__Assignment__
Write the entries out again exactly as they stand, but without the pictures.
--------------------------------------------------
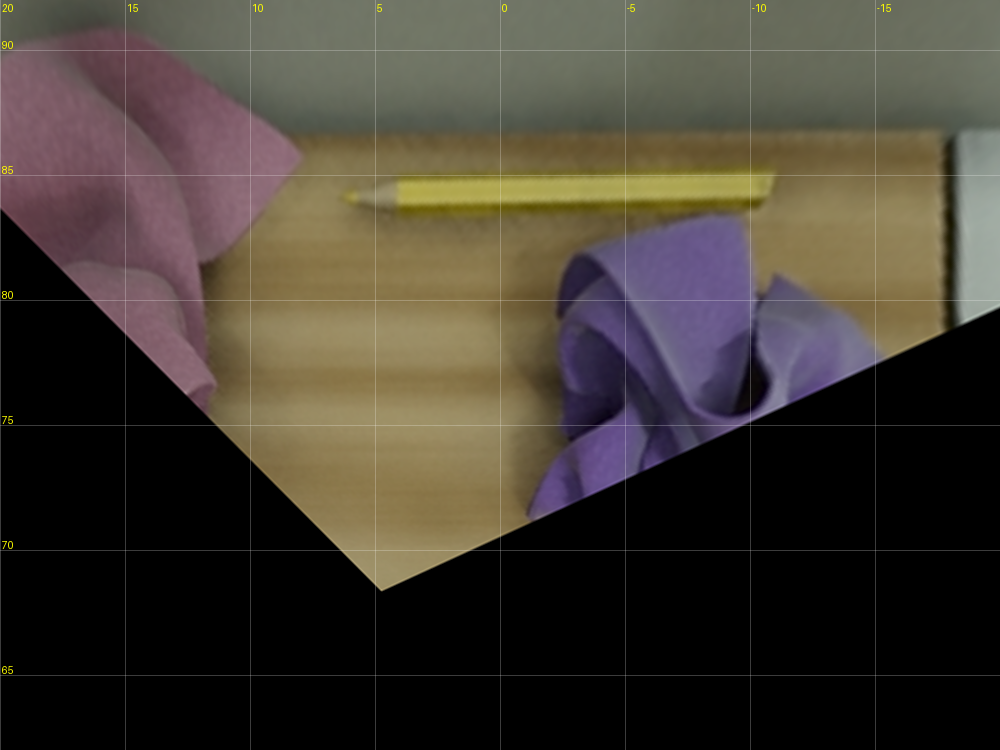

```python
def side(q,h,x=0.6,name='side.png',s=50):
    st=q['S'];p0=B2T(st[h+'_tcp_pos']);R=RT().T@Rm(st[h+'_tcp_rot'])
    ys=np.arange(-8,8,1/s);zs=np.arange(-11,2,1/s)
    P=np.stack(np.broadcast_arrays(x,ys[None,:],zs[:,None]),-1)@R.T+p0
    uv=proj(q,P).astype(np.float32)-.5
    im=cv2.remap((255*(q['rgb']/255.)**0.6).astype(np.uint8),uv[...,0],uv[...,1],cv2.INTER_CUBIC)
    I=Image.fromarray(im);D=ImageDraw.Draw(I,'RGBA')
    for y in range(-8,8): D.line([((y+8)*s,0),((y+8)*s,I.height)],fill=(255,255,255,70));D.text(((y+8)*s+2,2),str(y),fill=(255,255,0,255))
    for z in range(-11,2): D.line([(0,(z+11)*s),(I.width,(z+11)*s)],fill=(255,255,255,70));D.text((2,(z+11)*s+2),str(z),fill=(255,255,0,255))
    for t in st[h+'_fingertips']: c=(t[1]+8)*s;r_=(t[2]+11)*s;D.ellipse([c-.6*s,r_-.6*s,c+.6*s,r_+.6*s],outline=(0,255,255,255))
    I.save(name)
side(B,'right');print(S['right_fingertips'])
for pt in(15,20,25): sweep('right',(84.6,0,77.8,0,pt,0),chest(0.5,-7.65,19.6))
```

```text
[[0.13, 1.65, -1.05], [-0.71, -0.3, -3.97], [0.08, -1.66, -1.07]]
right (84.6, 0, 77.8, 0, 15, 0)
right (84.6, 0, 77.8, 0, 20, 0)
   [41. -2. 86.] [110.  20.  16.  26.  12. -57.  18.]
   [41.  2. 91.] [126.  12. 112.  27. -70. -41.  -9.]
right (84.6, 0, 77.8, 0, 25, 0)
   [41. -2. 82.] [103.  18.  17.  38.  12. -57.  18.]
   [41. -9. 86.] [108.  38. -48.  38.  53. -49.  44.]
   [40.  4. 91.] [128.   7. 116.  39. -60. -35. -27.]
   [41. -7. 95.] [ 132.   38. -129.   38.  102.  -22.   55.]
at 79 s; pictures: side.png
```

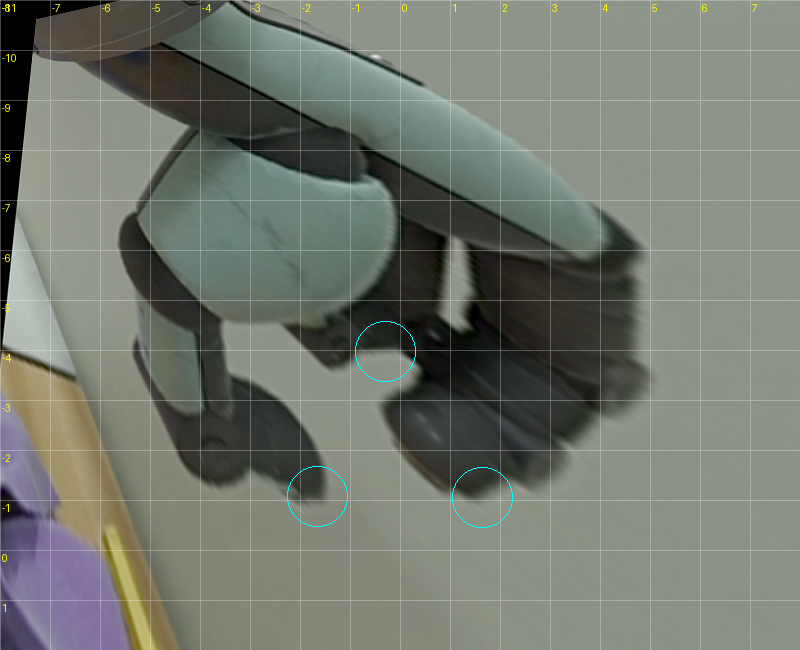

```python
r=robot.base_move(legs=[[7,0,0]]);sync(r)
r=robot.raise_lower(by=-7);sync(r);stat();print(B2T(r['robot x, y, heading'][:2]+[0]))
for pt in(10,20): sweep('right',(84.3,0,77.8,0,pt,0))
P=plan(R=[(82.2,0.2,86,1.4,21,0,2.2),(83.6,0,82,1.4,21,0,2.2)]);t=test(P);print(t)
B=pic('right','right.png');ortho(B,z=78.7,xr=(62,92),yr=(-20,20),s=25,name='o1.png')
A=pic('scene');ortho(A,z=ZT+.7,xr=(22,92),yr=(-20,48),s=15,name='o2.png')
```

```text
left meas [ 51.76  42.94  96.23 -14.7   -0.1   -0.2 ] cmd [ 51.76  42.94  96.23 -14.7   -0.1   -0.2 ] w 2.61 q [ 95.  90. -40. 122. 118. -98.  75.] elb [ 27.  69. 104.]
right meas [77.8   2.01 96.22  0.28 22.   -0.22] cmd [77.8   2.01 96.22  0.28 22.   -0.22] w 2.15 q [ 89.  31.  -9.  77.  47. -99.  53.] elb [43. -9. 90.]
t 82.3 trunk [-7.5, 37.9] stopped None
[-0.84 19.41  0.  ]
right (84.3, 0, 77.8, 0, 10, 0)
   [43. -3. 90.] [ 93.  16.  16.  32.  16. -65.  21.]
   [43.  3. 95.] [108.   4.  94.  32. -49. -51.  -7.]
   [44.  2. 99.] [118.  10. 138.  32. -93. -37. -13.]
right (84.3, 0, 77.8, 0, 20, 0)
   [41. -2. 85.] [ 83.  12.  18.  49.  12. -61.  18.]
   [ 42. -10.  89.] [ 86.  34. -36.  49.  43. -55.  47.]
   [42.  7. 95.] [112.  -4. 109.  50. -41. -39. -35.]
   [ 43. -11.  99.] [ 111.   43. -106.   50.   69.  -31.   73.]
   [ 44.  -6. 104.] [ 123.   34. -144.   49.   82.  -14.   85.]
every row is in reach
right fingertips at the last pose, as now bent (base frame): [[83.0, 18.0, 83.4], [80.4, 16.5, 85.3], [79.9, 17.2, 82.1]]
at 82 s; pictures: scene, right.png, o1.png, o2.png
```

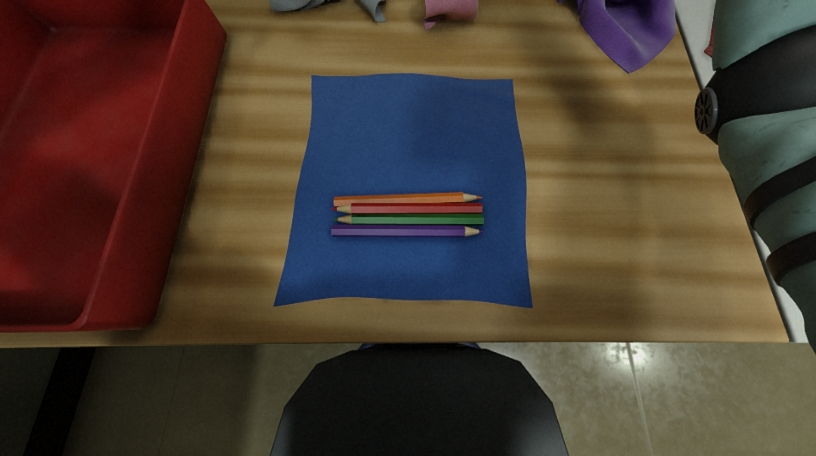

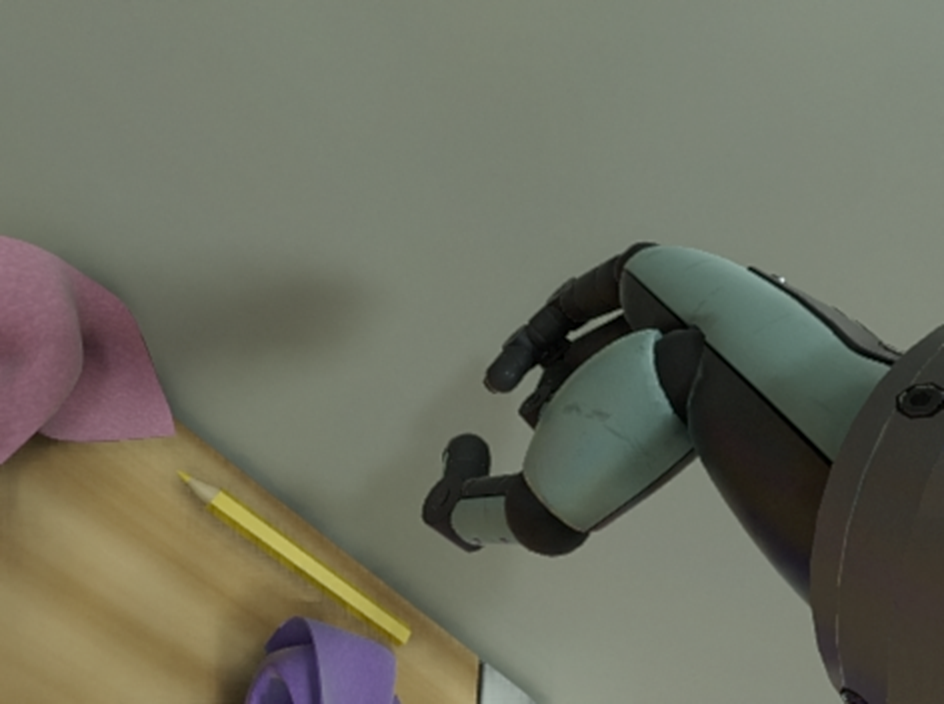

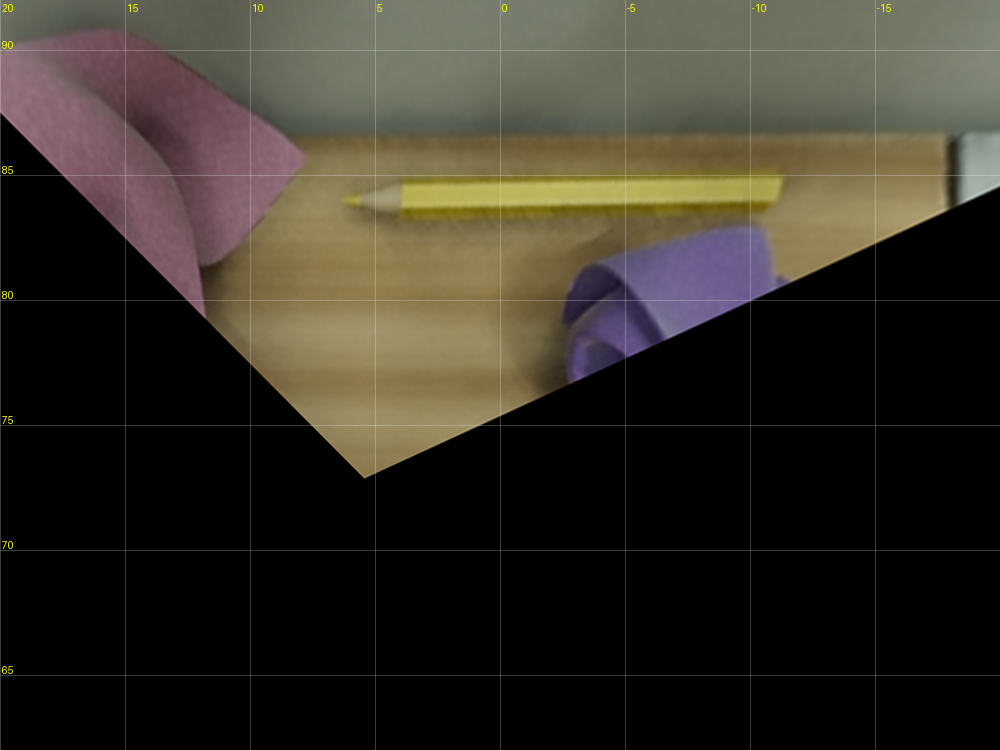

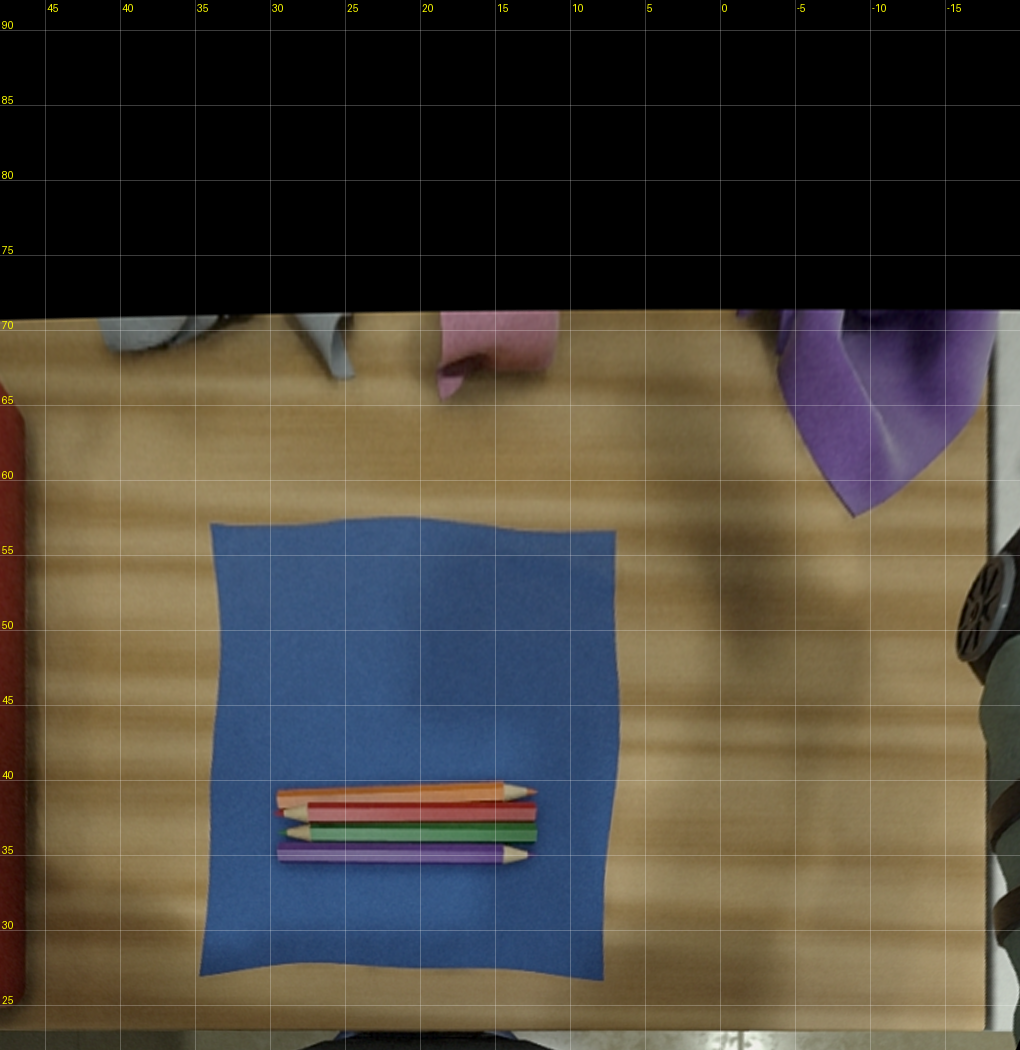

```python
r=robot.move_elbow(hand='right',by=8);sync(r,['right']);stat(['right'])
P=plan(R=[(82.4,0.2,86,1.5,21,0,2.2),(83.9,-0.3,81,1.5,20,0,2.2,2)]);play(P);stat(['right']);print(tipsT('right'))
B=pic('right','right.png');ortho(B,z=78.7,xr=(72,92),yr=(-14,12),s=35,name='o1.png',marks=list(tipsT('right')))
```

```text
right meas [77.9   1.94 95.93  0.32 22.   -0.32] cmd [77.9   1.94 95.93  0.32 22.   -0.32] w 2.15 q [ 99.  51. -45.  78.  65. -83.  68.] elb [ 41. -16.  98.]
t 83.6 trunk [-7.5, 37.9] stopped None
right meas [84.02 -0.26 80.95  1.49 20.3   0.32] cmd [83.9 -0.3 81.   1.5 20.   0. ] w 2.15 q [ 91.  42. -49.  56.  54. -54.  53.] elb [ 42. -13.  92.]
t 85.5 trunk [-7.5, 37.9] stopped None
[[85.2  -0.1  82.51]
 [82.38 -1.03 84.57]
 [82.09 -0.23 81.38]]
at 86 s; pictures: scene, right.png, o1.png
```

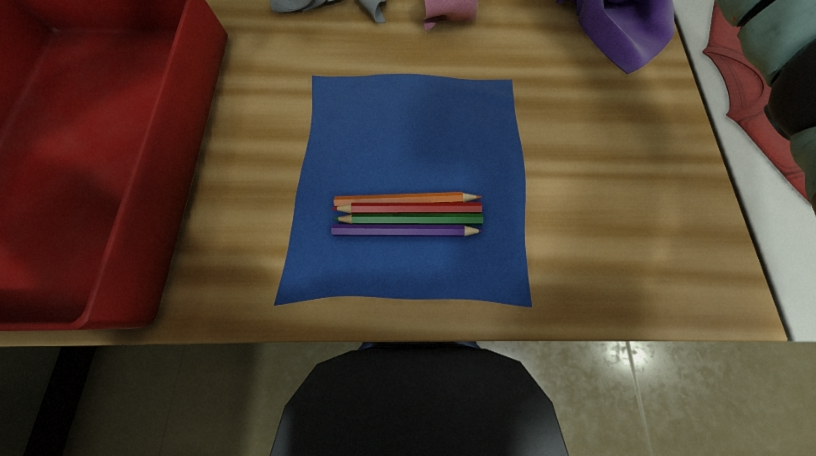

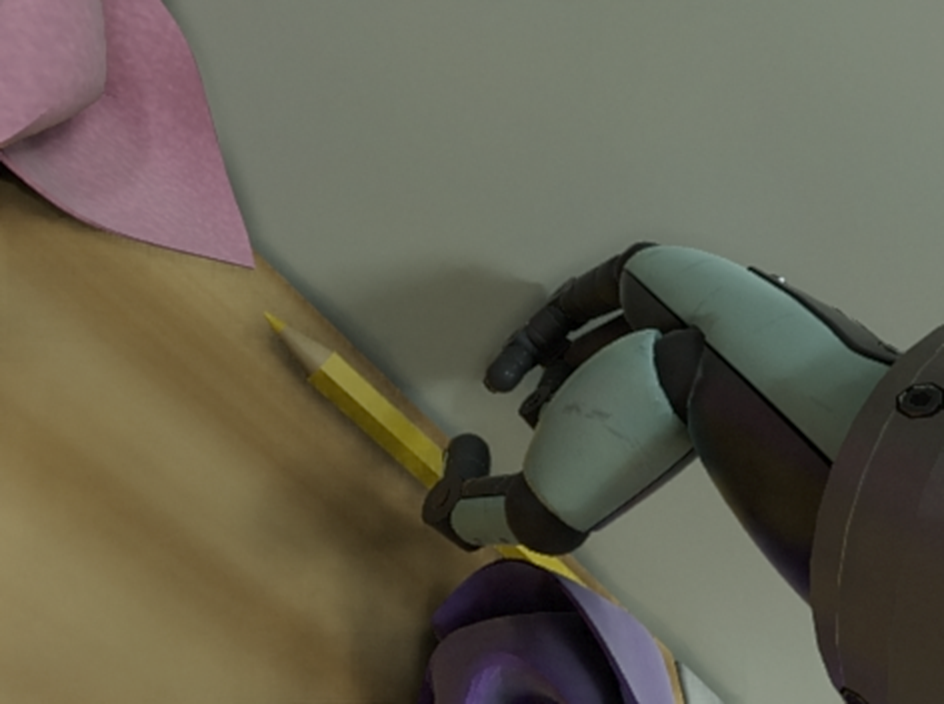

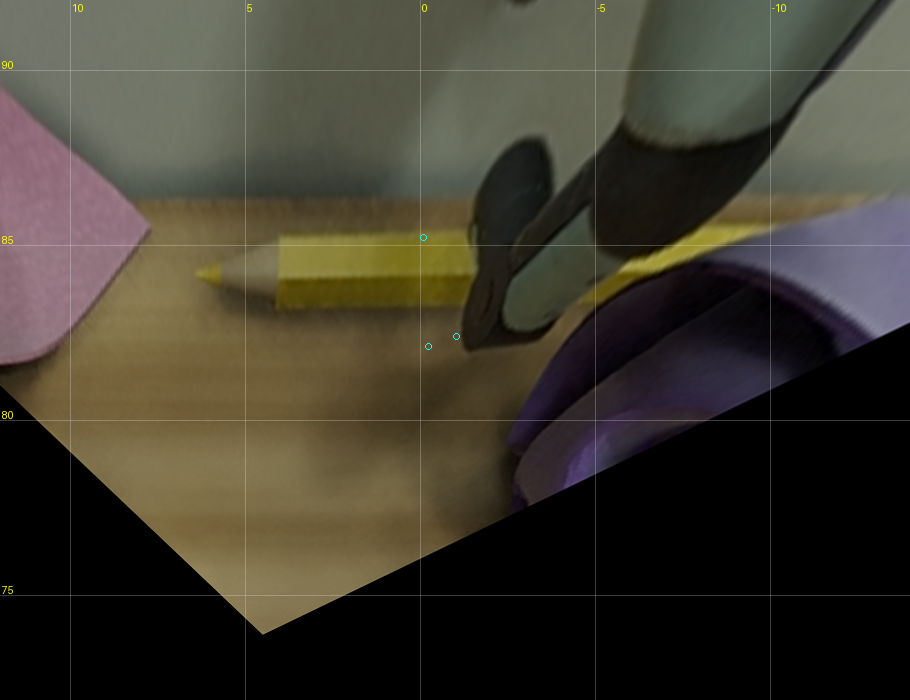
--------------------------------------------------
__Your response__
```python
def side(q,h,x=0.6,name='side.png',s=50):
    st=q['S'];p0=B2T(st[h+'_tcp_pos']);R=RT().T@Rm(st[h+'_tcp_rot'])
    ys=np.arange(-8,8,1/s);zs=np.arange(-11,2,1/s)
    P=np.stack(np.broadcast_arrays(x,ys[None,:],zs[:,None]),-1)@R.T+p0
    uv=proj(q,P).astype(np.float32)-.5
    im=cv2.remap((255*(q['rgb']/255.)**0.6).astype(np.uint8),uv[...,0],uv[...,1],cv2.INTER_CUBIC)
    I=Image.fromarray(im);D=ImageDraw.Draw(I,'RGBA')
    for y in range(-8,8): D.line([((y+8)*s,0),((y+8)*s,I.height)],fill=(255,255,255,70));D.text(((y+8)*s+2,2),str(y),fill=(255,255,0,255))
    for z in range(-11,2): D.line([(0,(z+11)*s),(I.width,(z+11)*s)],fill=(255,255,255,70));D.text((2,(z+11)*s+2),str(z),fill=(255,255,0,255))
    for t in st[h+'_fingertips']: c=(t[1]+8)*s;r_=(t[2]+11)*s;D.ellipse([c-.6*s,r_-.6*s,c+.6*s,r_+.6*s],outline=(0,255,255,255))
    I.save(name)
side(B,'right');print(S['right_fingertips'])
for pt in(15,20,25): sweep('right',(84.6,0,77.8,0,pt,0),chest(0.5,-7.65,19.6))
```

```text
[[0.13, 1.65, -1.05], [-0.71, -0.3, -3.97], [0.08, -1.66, -1.07]]
right (84.6, 0, 77.8, 0, 15, 0)
right (84.6, 0, 77.8, 0, 20, 0)
   [41. -2. 86.] [110.  20.  16.  26.  12. -57.  18.]
   [41.  2. 91.] [126.  12. 112.  27. -70. -41.  -9.]
right (84.6, 0, 77.8, 0, 25, 0)
   [41. -2. 82.] [103.  18.  17.  38.  12. -57.  18.]
   [41. -9. 86.] [108.  38. -48.  38.  53. -49.  44.]
   [40.  4. 91.] [128.   7. 116.  39. -60. -35. -27.]
   [41. -7. 95.] [ 132.   38. -129.   38.  102.  -22.   55.]
at 79 s; pictures: side.png
```


```python
r=robot.base_move(legs=[[7,0,0]]);sync(r)
r=robot.raise_lower(by=-7);sync(r);stat();print(B2T(r['robot x, y, heading'][:2]+[0]))
for pt in(10,20): sweep('right',(84.3,0,77.8,0,pt,0))
P=plan(R=[(82.2,0.2,86,1.4,21,0,2.2),(83.6,0,82,1.4,21,0,2.2)]);t=test(P);print(t)
B=pic('right','right.png');ortho(B,z=78.7,xr=(62,92),yr=(-20,20),s=25,name='o1.png')
A=pic('scene');ortho(A,z=ZT+.7,xr=(22,92),yr=(-20,48),s=15,name='o2.png')
```

```text
left meas [ 51.76  42.94  96.23 -14.7   -0.1   -0.2 ] cmd [ 51.76  42.94  96.23 -14.7   -0.1   -0.2 ] w 2.61 q [ 95.  90. -40. 122. 118. -98.  75.] elb [ 27.  69. 104.]
right meas [77.8   2.01 96.22  0.28 22.   -0.22] cmd [77.8   2.01 96.22  0.28 22.   -0.22] w 2.15 q [ 89.  31.  -9.  77.  47. -99.  53.] elb [43. -9. 90.]
t 82.3 trunk [-7.5, 37.9] stopped None
[-0.84 19.41  0.  ]
right (84.3, 0, 77.8, 0, 10, 0)
   [43. -3. 90.] [ 93.  16.  16.  32.  16. -65.  21.]
   [43.  3. 95.] [108.   4.  94.  32. -49. -51.  -7.]
   [44.  2. 99.] [118.  10. 138.  32. -93. -37. -13.]
right (84.3, 0, 77.8, 0, 20, 0)
   [41. -2. 85.] [ 83.  12.  18.  49.  12. -61.  18.]
   [ 42. -10.  89.] [ 86.  34. -36.  49.  43. -55.  47.]
   [42.  7. 95.] [112.  -4. 109.  50. -41. -39. -35.]
   [ 43. -11.  99.] [ 111.   43. -106.   50.   69.  -31.   73.]
   [ 44.  -6. 104.] [ 123.   34. -144.   49.   82.  -14.   85.]
every row is in reach
right fingertips at the last pose, as now bent (base frame): [[83.0, 18.0, 83.4], [80.4, 16.5, 85.3], [79.9, 17.2, 82.1]]
at 82 s; pictures: scene, right.png, o1.png, o2.png
```





```python
r=robot.move_elbow(hand='right',by=8);sync(r,['right']);stat(['right'])
P=plan(R=[(82.4,0.2,86,1.5,21,0,2.2),(83.9,-0.3,81,1.5,20,0,2.2,2)]);play(P);stat(['right']);print(tipsT('right'))
B=pic('right','right.png');ortho(B,z=78.7,xr=(72,92),yr=(-14,12),s=35,name='o1.png',marks=list(tipsT('right')))
```

```text
right meas [77.9   1.94 95.93  0.32 22.   -0.32] cmd [77.9   1.94 95.93  0.32 22.   -0.32] w 2.15 q [ 99.  51. -45.  78.  65. -83.  68.] elb [ 41. -16.  98.]
t 83.6 trunk [-7.5, 37.9] stopped None
right meas [84.02 -0.26 80.95  1.49 20.3   0.32] cmd [83.9 -0.3 81.   1.5 20.   0. ] w 2.15 q [ 91.  42. -49.  56.  54. -54.  53.] elb [ 42. -13.  92.]
t 85.5 trunk [-7.5, 37.9] stopped None
[[85.2  -0.1  82.51]
 [82.38 -1.03 84.57]
 [82.09 -0.23 81.38]]
at 86 s; pictures: scene, right.png, o1.png
```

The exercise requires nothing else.